At the University of Cheshire’s Thornton Science Park, a combination of diesel and solar generators, universal battery storage, and a smart platform are a model for how various energy resource technologies can be used to reduce fuel costs and carbon emissions, illustrating how renewable technologies could dovetail with existing sources of energy.

“For now, renewable energy sources are far from able to meet the UK’s needs,” Joe says. “But microgrid networks based on traditional as well as renewable sources can ensure energy security for business and communities.”

Platforms such as Selectricity could point the way for a future logistics model – this virtual online marketplace connects generators of renewable energy with businesses, allowing the businesses to visualise their usage, and generators to see where their energy is being purchased.

Selectricity Phone

Selectricity connects renewable energy generators with businesses

The future of energy?

While networks that allow energy to be traded peer-to-peer could be the key to a more stable, efficiently distributed supply, as well as new revenue streams for developers and landlords, there remain significant legal and regulatory hurdles.
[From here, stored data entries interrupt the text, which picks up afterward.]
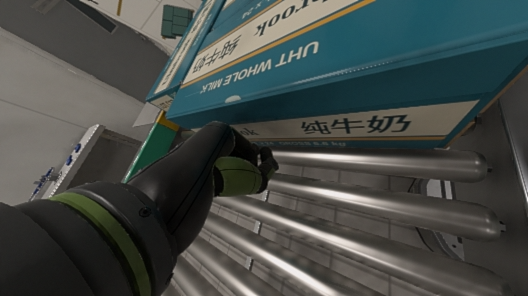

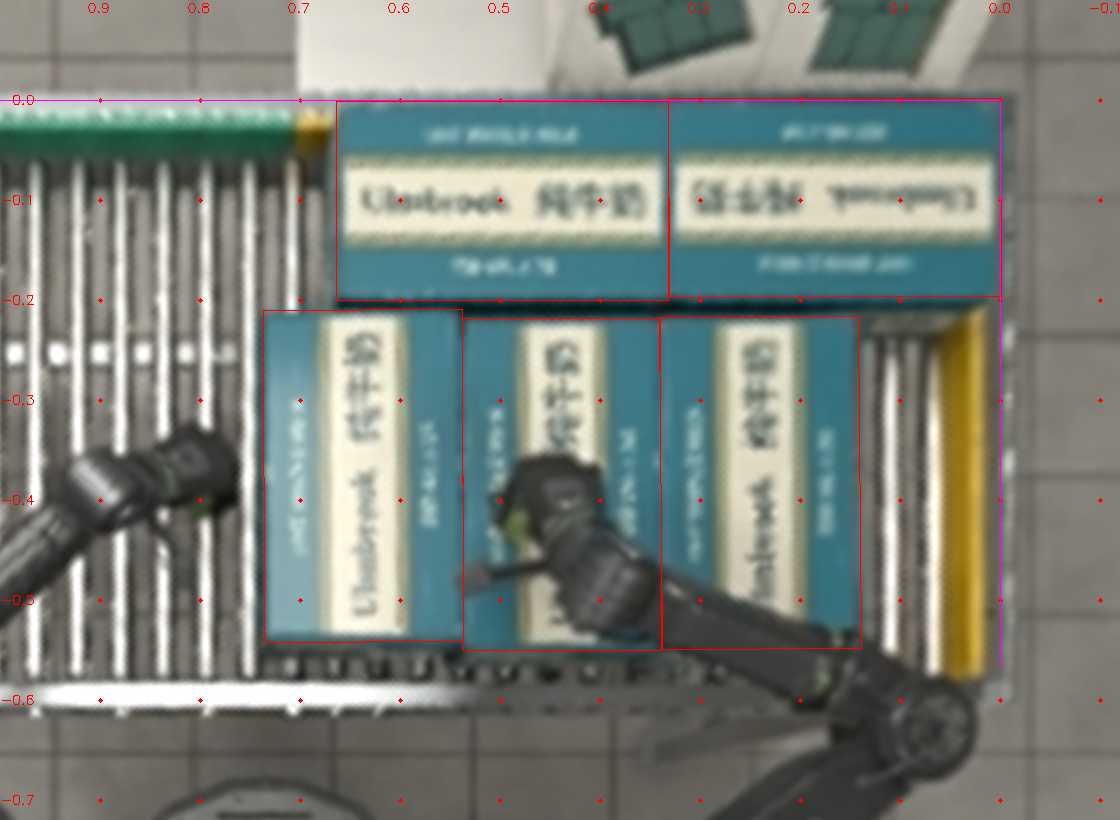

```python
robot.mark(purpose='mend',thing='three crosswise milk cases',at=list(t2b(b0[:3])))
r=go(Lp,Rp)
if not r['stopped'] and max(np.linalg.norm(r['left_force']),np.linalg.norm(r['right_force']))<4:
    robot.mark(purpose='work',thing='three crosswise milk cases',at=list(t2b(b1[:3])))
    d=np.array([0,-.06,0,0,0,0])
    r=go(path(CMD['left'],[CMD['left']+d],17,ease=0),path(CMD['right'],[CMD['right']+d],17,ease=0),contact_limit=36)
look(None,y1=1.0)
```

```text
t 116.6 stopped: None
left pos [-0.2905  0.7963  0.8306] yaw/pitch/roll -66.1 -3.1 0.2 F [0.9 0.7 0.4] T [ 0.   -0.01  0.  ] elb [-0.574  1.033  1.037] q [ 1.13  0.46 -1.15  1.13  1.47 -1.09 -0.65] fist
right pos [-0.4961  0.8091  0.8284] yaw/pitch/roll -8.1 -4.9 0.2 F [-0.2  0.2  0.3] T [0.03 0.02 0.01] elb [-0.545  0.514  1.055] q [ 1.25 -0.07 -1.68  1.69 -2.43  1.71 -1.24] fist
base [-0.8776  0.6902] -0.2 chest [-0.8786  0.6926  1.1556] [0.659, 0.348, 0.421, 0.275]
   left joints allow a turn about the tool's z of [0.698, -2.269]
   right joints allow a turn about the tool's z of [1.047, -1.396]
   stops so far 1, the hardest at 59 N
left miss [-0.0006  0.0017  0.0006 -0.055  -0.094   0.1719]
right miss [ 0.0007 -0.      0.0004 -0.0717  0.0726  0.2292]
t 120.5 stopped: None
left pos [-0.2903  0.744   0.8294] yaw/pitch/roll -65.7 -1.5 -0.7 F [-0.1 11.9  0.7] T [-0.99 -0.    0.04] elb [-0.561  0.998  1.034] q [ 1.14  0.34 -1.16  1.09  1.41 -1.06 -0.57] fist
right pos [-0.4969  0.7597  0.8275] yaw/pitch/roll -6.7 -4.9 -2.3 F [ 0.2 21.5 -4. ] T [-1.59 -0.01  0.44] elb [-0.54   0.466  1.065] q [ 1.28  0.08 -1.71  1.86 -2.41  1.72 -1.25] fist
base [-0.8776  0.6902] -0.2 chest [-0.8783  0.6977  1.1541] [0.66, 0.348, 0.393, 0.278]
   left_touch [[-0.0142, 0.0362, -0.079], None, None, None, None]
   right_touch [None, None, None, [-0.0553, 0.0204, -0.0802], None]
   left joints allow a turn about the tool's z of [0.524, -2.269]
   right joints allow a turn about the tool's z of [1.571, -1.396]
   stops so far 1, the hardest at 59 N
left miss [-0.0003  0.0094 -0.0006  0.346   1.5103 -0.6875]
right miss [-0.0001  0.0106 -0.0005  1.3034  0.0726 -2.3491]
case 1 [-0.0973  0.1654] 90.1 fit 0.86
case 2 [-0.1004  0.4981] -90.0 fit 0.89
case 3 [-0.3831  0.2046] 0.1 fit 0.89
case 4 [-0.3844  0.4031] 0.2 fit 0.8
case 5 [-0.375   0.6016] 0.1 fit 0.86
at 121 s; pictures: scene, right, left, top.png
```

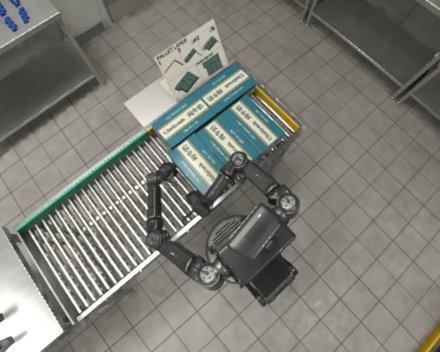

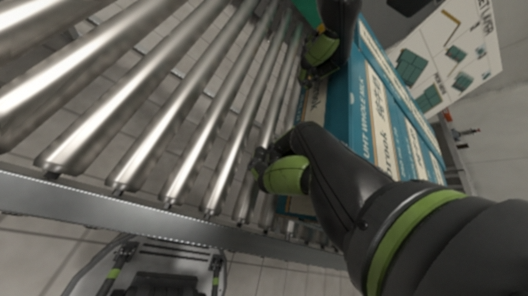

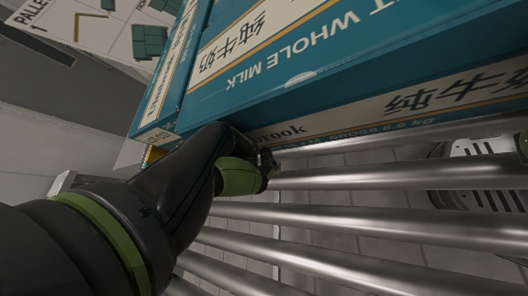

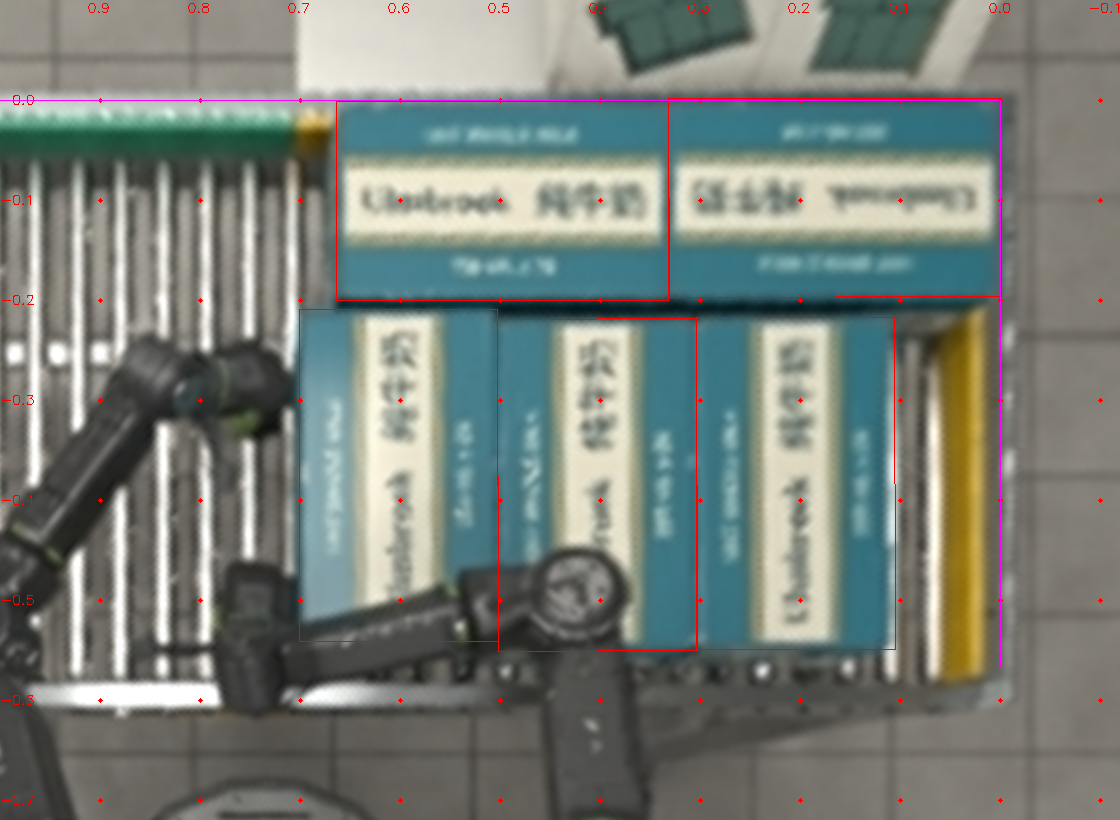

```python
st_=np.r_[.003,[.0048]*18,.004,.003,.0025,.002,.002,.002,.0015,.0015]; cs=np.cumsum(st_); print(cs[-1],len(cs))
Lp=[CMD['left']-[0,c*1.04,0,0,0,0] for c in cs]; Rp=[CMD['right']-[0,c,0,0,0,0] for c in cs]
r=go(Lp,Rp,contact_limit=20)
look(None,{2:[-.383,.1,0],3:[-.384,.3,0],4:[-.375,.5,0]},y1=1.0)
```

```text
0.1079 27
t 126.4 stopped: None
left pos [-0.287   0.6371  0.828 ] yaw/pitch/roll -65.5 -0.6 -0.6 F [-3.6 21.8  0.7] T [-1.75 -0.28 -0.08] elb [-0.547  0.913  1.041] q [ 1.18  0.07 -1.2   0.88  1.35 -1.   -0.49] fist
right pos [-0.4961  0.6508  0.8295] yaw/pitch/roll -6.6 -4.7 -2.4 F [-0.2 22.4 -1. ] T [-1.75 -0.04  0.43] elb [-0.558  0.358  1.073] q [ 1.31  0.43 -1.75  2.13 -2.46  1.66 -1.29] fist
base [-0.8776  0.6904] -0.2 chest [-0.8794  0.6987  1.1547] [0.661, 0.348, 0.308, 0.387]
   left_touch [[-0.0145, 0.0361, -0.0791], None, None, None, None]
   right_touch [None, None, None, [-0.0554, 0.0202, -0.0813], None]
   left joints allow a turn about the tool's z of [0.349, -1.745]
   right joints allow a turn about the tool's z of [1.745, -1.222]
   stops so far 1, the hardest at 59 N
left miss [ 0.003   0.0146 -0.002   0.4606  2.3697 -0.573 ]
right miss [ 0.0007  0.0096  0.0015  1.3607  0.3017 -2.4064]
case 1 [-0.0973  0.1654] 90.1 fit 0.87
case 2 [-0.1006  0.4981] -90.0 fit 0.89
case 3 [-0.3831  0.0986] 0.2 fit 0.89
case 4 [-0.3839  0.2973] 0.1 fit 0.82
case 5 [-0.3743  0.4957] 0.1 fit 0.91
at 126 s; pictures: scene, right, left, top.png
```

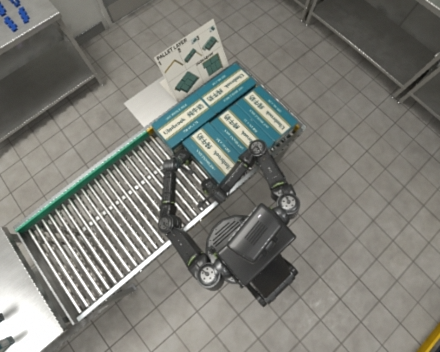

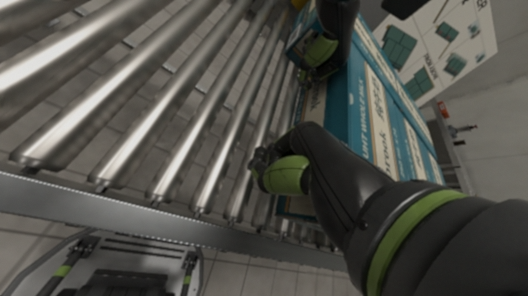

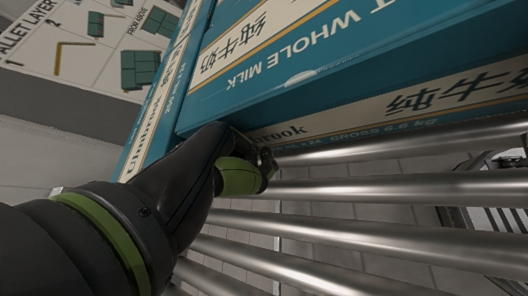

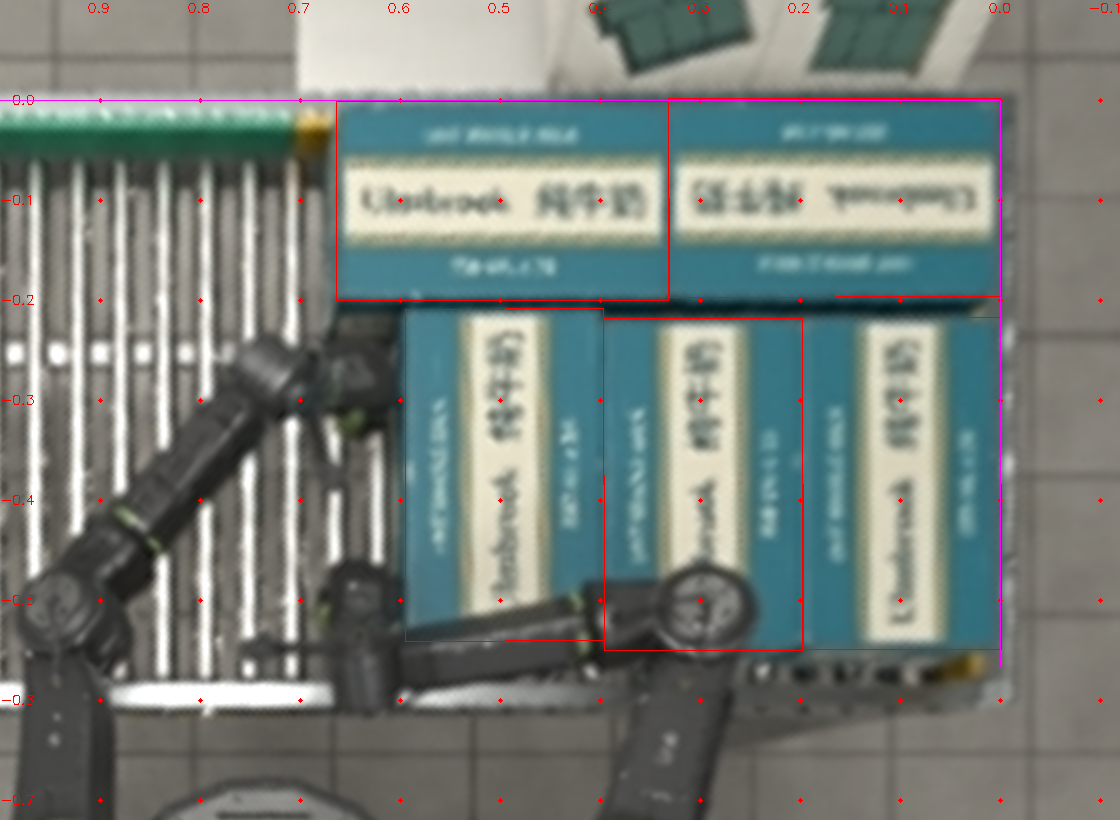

Pilot projects for microgrid ownership and business models are beginning to emerge, but these should engage early with energy regulators in order to build a framework for a large-scale deployment, as well as how microgrids operated by individuals, corporations and communities work with traditional infrastructure.

“There’s certainly a willingness on the part of the government,” says Joe. “We are approaching a transition from monolithic power stations generating the nation’s energy towards multi-source energy that is much more locally based.”